Além da chuva, o calor intenso do Rio é motivo de sofrimento para os envolvidos na produção da festa. A maioria dos barracões percorridos pelo GLOBO é fechada e abafada. O uso de maquinário torna o ambiente ainda mais desconfortável, principalmente porque ligar ventiladores nem sempre é uma opção: o vento direcionado pode comprometer o manuseio de adereços e a colagem de materiais.

— Infelizmente, as pessoas que fazem o carnaval já estão habituadas a essas condições insalubres. É a triste realidade de uma festa construída por trabalhadores negros, pessoas que precisam desse dinheiro e se sujeitam a situações degradantes para garantir o sustento por alguns meses — lamenta outro profissional do setor.

Trabalho no ‘Carandiru’

Uma fonte envolvida na produção do carnaval reforça as críticas à estrutura da Série Ouro, mas observa que a situação é ainda pior na Estrada Intendente Magalhães, que, em março, será palco para 30 escolas da Série Prata e 22 da Série Bronze:

— Na Intendente Magalhães, as alegorias são construídas em um barracão conhecido como “Carandiru”. O carnaval é visto como a grande festa da alegria, mas, por trás disso, é produzido em um espaço com esse nome. Isso não está certo — afirma.

Cidade do Samba 2

O grande sonho comum a todos envolvidos na festa é a construção da Cidade do Samba 2. O prefeito Eduardo Paes informou na quarta-feira que as obras ainda estão em estágio inicial. O orçamento, de R$ 194 milhões, será usado para a construção de 14 galpões em uma parte do terreno da antiga estação de trens da Leopoldina. A previsão é que as intervenções estejam prontas no carnaval de 2027.

— A Fábrica do Samba é uma necessidade. Ainda está muito no início, na fase de sondagem — disse o prefeito anteontem, ao visitar o local do incêndio em Ramos.

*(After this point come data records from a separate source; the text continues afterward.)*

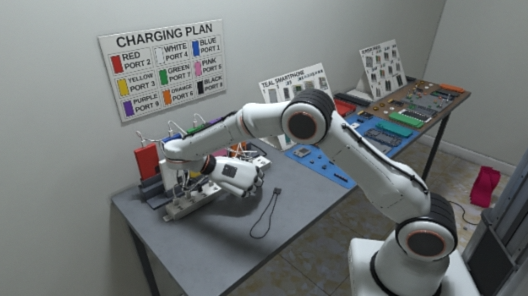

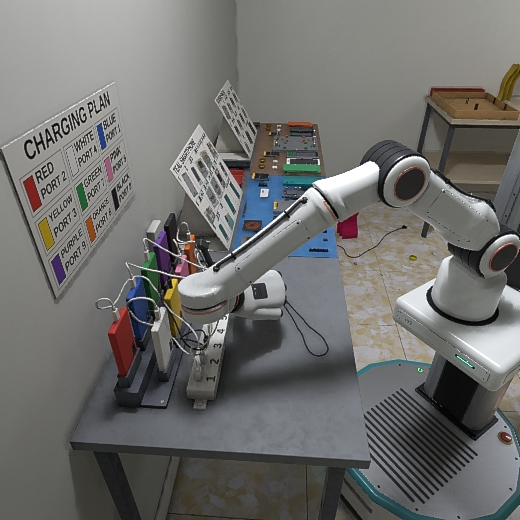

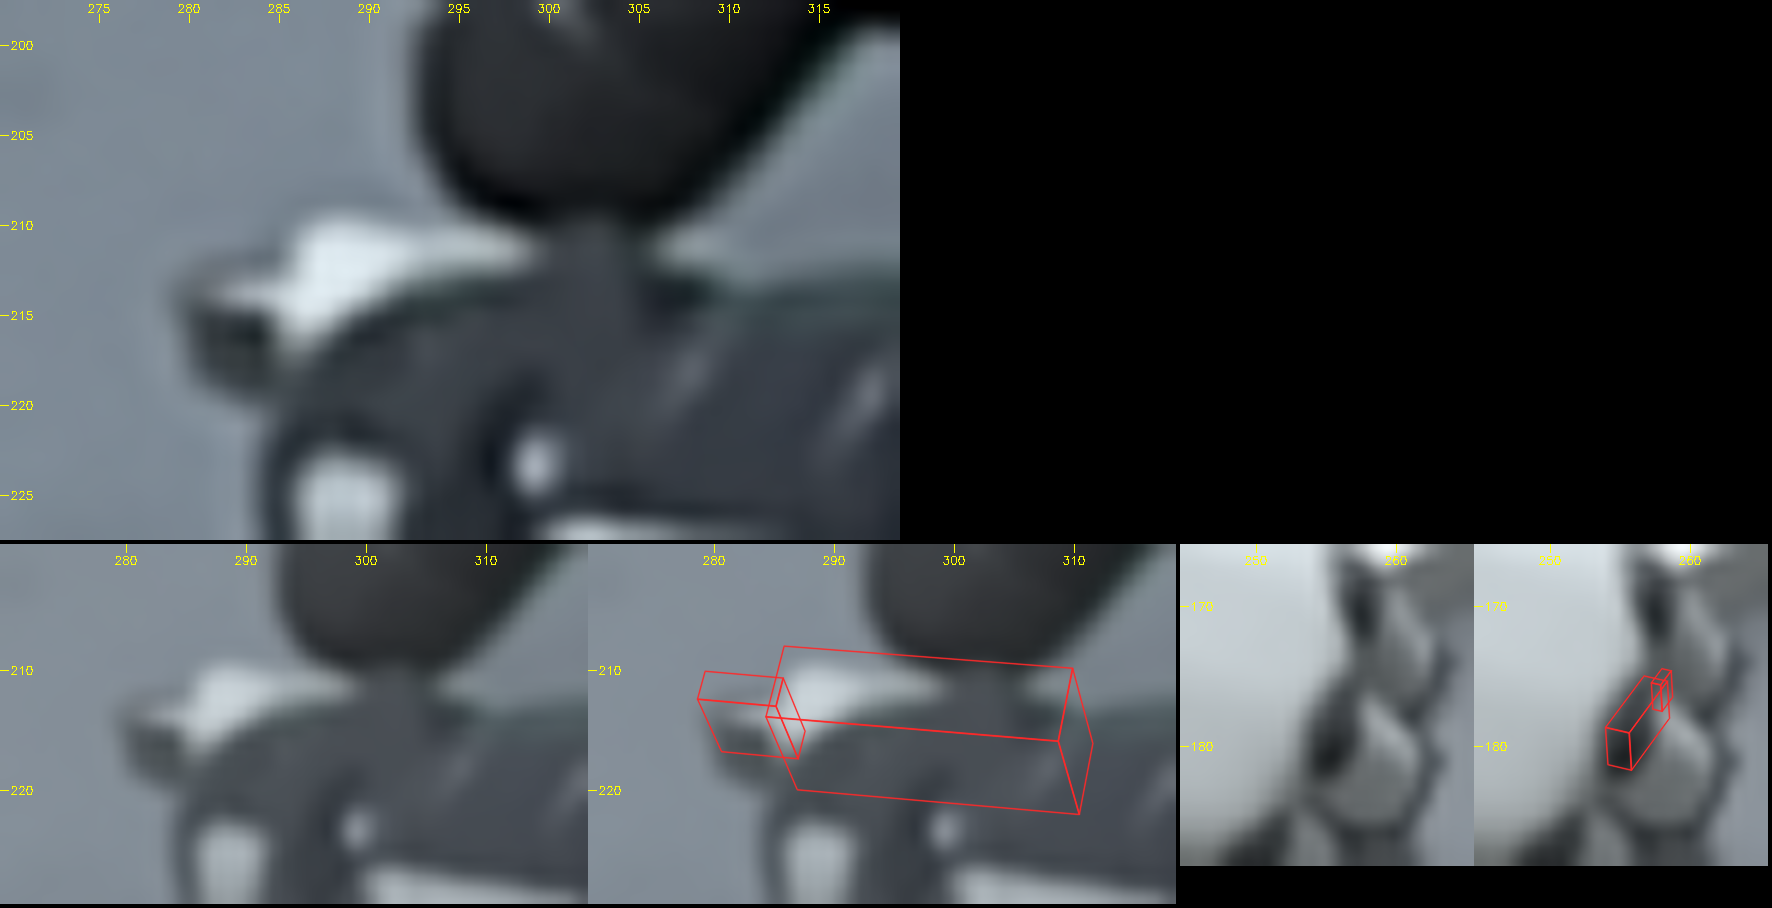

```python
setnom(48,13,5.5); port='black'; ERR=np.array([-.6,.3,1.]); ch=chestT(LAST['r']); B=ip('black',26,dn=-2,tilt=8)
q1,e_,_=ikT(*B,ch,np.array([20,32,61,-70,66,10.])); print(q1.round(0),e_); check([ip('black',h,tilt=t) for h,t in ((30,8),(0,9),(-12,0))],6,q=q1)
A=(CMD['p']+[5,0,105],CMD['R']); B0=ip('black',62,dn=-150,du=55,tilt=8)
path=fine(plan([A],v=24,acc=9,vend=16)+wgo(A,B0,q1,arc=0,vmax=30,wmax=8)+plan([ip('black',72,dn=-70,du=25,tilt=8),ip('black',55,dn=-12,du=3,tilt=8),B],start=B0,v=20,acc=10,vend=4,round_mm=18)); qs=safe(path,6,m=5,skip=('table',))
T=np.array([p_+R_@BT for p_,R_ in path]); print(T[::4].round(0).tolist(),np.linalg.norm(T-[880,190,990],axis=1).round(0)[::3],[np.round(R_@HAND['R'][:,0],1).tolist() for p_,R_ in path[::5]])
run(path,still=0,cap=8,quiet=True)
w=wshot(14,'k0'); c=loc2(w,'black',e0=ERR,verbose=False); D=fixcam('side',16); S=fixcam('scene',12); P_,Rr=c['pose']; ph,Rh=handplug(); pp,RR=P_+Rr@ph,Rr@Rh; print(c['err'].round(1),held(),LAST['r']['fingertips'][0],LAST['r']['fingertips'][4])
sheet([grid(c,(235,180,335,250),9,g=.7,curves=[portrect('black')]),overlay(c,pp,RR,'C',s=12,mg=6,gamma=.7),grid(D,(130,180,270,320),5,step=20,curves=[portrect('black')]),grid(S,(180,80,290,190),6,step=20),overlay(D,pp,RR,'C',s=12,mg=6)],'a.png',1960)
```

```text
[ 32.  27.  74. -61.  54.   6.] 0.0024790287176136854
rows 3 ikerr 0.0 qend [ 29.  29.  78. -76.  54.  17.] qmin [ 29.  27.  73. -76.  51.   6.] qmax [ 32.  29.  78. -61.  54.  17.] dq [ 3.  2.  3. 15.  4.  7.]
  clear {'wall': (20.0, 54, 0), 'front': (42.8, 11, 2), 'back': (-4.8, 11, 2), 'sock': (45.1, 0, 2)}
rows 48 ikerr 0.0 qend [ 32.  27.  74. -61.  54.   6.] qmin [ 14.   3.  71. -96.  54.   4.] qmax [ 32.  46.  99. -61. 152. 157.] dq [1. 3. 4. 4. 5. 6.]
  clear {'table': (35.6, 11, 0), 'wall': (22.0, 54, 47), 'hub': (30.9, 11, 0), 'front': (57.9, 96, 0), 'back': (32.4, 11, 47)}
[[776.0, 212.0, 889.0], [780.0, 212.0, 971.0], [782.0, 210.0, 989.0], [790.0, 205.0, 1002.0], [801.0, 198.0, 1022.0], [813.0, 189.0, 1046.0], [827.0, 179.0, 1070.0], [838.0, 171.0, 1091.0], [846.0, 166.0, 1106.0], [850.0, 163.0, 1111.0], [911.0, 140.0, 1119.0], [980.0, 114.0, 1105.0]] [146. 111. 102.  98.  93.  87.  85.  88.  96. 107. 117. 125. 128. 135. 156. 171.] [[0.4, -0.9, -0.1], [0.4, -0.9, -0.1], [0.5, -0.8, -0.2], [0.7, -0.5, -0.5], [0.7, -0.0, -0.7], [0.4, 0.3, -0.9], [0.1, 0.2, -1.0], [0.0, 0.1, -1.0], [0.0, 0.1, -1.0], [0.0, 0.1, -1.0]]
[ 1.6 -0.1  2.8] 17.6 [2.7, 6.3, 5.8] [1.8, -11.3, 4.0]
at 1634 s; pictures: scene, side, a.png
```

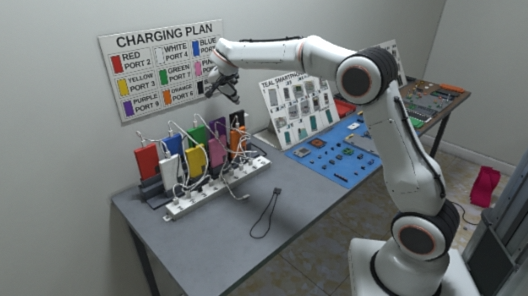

Nesta quinta-feira, o governador Cláudio Castro anunciou um aumento do repasse destinado às escolas da Série Ouro de R$ 10 milhões para R$ 13 milhões, o que vai render pouco mais de R$ 800 mil a cada uma das agremiações. Além disso, o estado ainda vai destinar R$ 1 milhão a cada uma das três escolas mais afetadas pelo incêndio na fábrica de fantasias em Ramos: Império Serrano, Unidos da Ponte e Unidos de Bangu.